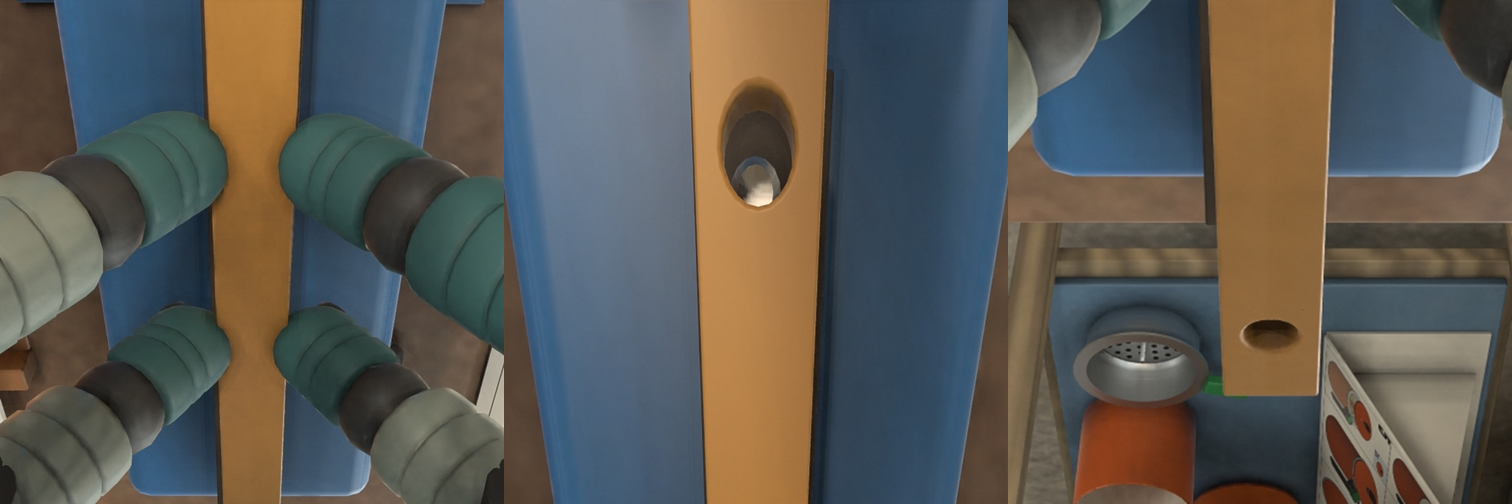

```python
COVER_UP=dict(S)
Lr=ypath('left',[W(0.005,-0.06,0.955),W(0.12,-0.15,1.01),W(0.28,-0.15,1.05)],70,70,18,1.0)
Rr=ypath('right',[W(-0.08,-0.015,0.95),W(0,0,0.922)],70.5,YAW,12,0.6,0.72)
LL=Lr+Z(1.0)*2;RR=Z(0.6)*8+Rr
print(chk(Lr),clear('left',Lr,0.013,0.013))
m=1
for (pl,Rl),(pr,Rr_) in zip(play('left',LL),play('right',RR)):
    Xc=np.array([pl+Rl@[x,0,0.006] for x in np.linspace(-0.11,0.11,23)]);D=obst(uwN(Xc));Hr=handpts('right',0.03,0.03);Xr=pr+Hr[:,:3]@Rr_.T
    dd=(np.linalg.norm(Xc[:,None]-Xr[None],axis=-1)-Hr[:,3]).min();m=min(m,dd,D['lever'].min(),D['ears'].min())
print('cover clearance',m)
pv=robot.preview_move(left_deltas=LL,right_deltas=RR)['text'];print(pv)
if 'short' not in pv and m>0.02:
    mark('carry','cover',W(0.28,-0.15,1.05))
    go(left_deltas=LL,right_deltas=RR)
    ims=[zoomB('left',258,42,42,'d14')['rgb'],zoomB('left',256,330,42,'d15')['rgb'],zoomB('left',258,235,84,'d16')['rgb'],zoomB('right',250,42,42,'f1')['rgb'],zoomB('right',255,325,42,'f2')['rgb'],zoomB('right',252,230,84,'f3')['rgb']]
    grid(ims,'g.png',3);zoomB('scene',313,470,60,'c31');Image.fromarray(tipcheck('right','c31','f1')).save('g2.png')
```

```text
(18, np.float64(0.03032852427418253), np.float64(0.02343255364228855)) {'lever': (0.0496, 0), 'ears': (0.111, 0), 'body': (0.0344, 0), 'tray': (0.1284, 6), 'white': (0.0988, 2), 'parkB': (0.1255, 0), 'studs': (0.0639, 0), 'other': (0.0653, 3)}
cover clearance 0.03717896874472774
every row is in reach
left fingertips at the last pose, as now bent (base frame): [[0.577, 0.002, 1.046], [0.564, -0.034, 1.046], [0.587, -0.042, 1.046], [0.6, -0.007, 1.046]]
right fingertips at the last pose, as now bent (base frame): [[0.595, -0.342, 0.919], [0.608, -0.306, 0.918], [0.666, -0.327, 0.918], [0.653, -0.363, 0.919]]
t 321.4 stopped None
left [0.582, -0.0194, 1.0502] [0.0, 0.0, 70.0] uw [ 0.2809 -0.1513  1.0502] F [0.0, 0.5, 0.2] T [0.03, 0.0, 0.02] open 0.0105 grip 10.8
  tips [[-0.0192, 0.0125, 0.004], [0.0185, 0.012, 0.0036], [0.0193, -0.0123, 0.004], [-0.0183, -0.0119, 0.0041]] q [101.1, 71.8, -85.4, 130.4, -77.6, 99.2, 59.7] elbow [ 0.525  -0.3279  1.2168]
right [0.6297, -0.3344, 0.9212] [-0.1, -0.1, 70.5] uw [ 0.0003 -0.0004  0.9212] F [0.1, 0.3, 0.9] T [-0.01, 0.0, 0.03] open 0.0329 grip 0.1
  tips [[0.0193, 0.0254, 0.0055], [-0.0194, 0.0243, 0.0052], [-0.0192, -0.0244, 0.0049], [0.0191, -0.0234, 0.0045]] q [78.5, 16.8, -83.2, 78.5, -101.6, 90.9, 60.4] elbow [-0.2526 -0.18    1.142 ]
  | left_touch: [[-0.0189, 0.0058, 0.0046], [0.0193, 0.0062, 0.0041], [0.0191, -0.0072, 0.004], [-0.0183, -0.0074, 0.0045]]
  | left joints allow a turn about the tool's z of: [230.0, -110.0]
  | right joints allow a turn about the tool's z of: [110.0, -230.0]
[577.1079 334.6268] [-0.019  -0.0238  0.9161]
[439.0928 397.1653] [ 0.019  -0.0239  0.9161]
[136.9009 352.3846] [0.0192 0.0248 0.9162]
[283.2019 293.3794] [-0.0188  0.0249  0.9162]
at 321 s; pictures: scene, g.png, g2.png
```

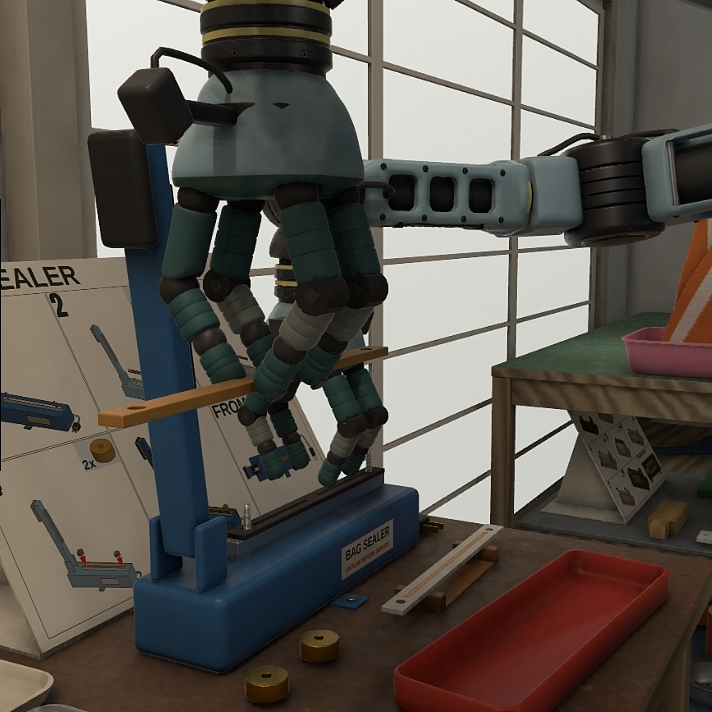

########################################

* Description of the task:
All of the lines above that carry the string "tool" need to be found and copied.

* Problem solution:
  | left joints allow a turn about the tool's z of: [230.0, -110.0]
  | right joints allow a turn about the tool's z of: [110.0, -230.0]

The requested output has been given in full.